Week 2: decommission the old computer
- At some point, make my final backup image of the old computer’s disks and label them well.
- (Try booting the image up in a VM on a spare computer with a backup-management vendor’s hypervisor, if I want to validate that they really-really work.)
- To force my hand, boot the old computer off my backup-management flash USB and use its PowerShell to wipe its internal disks clean and format them. Yes, all the way – even recovery partitions. I want to completely sever all attachment to this computer’s former personality. I have a new computer now, and its personality is my new daily-driver PC-personality.
- Power down the old computer, pull out the backup-managent flash USB, and put the old computer into a closet until I figure out what exactly it’s “for.”
- (Theoretically, I might be able to clean-image it and get the stupid thing to stop blue screen of deathing, and then have a spare computer for … unsure what, but … something.)
- (Maybe if I get my “days -1 to 1” work automated enough, I can occasionally practice doing full “clean install and re-personality-population” failover drills on it, and have it handy in case the new PC, or some other PC in my care, starts BSOD-ing?)
- Clean up legacy backup images from the old PC, keeping just the final validated backup image. The rest are no longer needed; that computer’s personality no longer exists, so older editions of that personality no longer need restoration ever again. And in today’s disk prices, I need to free up unused gigabytes for keeping my active fleet backed up!
- Clean up the desk from being such a “job site” – get everything all tidied up the way I “normally” like having it.

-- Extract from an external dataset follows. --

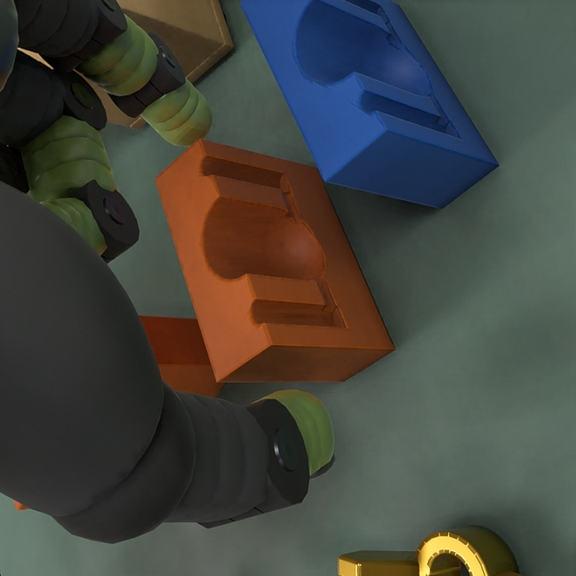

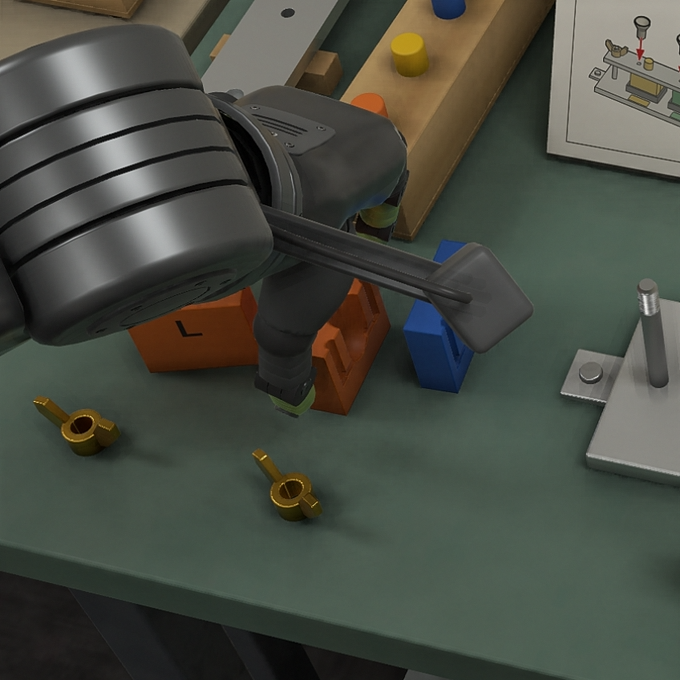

- (Including getting visually appealing new side tables, or mounting equipment if it seems like the desk can handle the weight, or whatever, since I switched form factor when I picked my new PC.)
aftermath miscellany
- Speaking of my Win11 keys, write down all those spare Win11 keys I own but haven’t taken the time to write down yet, before something happens to destroy the originals.
- (Put it on the backlog with the crafts for my relatives and the website migrations for my friends.)

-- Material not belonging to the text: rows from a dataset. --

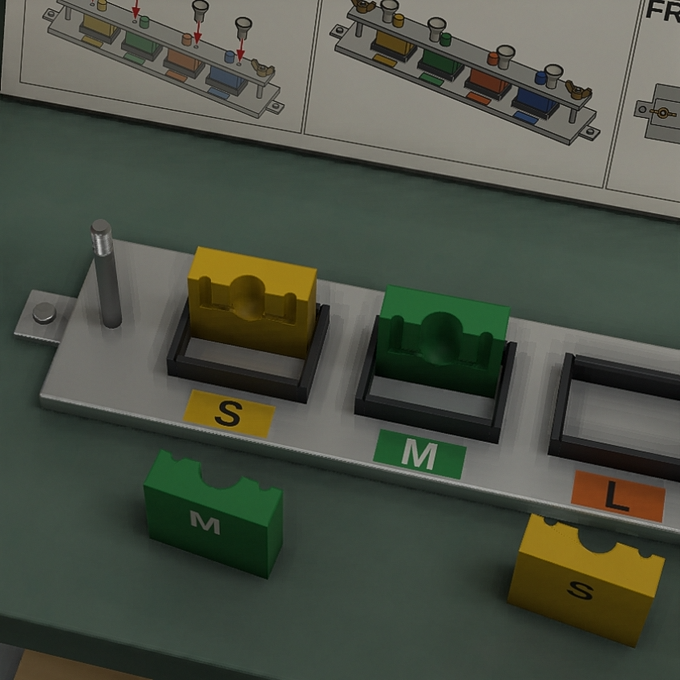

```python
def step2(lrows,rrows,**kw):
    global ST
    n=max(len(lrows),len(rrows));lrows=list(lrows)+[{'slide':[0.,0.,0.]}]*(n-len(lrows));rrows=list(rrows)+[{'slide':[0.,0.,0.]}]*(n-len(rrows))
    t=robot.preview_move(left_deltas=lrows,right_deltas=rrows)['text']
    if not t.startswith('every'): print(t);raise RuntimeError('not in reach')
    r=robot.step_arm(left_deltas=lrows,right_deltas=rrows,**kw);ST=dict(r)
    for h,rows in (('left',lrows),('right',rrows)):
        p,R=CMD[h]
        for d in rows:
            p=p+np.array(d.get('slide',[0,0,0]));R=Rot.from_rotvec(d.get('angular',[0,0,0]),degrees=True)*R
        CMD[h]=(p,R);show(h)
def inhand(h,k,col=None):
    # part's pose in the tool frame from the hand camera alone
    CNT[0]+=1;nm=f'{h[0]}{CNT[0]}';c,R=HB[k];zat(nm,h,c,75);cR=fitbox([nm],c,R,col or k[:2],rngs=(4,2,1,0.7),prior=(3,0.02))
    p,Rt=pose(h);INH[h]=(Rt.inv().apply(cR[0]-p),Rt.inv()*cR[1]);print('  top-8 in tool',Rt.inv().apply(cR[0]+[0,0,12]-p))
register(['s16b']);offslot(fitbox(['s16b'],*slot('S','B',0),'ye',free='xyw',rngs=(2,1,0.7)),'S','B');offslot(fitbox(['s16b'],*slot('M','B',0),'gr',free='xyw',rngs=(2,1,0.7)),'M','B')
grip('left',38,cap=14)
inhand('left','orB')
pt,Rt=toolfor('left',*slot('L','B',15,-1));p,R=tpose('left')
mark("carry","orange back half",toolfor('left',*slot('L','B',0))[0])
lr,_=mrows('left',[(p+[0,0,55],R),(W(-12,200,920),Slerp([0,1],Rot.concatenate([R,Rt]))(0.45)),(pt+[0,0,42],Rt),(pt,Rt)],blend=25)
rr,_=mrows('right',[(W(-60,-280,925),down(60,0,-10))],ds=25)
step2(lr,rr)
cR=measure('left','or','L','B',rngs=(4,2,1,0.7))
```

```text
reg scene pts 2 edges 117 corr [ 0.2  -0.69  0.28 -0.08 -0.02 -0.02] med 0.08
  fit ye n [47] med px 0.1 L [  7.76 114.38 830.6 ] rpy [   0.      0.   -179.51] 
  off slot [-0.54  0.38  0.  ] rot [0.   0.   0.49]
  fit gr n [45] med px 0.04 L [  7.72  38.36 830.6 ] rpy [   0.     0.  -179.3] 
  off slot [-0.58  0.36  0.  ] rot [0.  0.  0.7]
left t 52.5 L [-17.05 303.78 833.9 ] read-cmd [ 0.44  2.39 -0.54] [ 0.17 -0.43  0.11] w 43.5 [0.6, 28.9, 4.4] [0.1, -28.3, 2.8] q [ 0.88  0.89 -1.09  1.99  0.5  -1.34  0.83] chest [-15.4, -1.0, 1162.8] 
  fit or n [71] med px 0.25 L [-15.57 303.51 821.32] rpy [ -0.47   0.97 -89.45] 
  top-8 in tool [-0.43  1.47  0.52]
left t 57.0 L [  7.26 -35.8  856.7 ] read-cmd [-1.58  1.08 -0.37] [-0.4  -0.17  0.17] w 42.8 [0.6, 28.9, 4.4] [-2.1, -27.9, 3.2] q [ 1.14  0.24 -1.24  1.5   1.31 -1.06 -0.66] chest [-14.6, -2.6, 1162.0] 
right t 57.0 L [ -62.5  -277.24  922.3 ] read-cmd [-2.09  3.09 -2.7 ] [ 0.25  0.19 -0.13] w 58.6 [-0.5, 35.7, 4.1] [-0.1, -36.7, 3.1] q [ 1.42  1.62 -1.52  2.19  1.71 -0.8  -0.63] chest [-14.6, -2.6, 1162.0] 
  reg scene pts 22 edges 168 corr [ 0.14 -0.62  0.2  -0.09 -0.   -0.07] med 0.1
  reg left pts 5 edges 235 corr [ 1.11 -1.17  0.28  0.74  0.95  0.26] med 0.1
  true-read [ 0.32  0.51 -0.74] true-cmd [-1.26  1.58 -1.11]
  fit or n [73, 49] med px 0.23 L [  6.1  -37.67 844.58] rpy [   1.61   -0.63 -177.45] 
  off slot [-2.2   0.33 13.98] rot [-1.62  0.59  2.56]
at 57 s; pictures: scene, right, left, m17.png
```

- Vaguely keep an eye out for parts deals (memory, internal drives, external drives, DVD drive, etc.) and possibly hoard a smidge.
- One day, after it’s already out of warranty anyway, I’m going to want to upgrade the new PC, or add better backup to more PCs, or build a NAS or something, and parts ain’t what they used to be, in terms of price.

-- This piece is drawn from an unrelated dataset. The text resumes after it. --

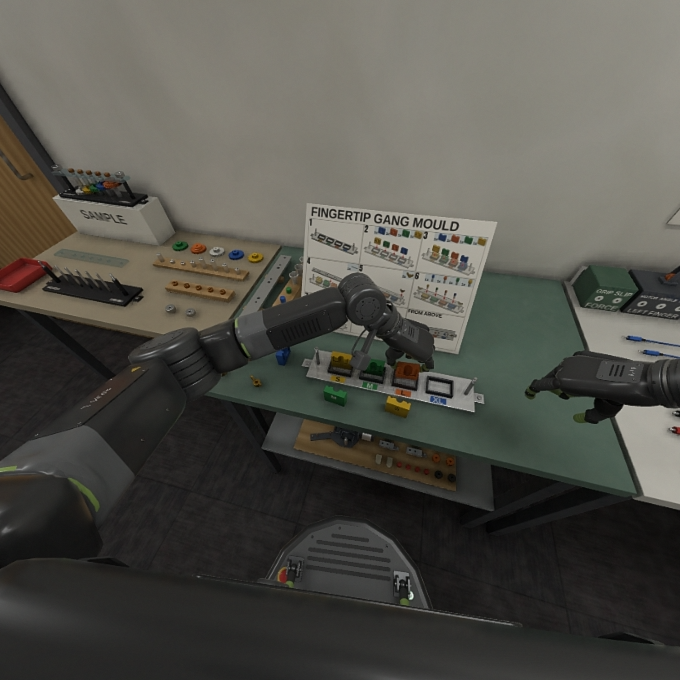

- Vaguely keep an eye out for deal-of-the-millennium PC deals, since while this was a decent new PC, it was a little bit of a desperation PC, and for the right price, it could be nice to start this all over again yet again but be happier with the setup for longer.
- Remember to stay on top of all my various backup & recovery drills that I decide are worth keeping myself engaged in. All PCs can suddenly blue screen of death, and this new PC is no exception.
- Ditto for all the other PCs in my care.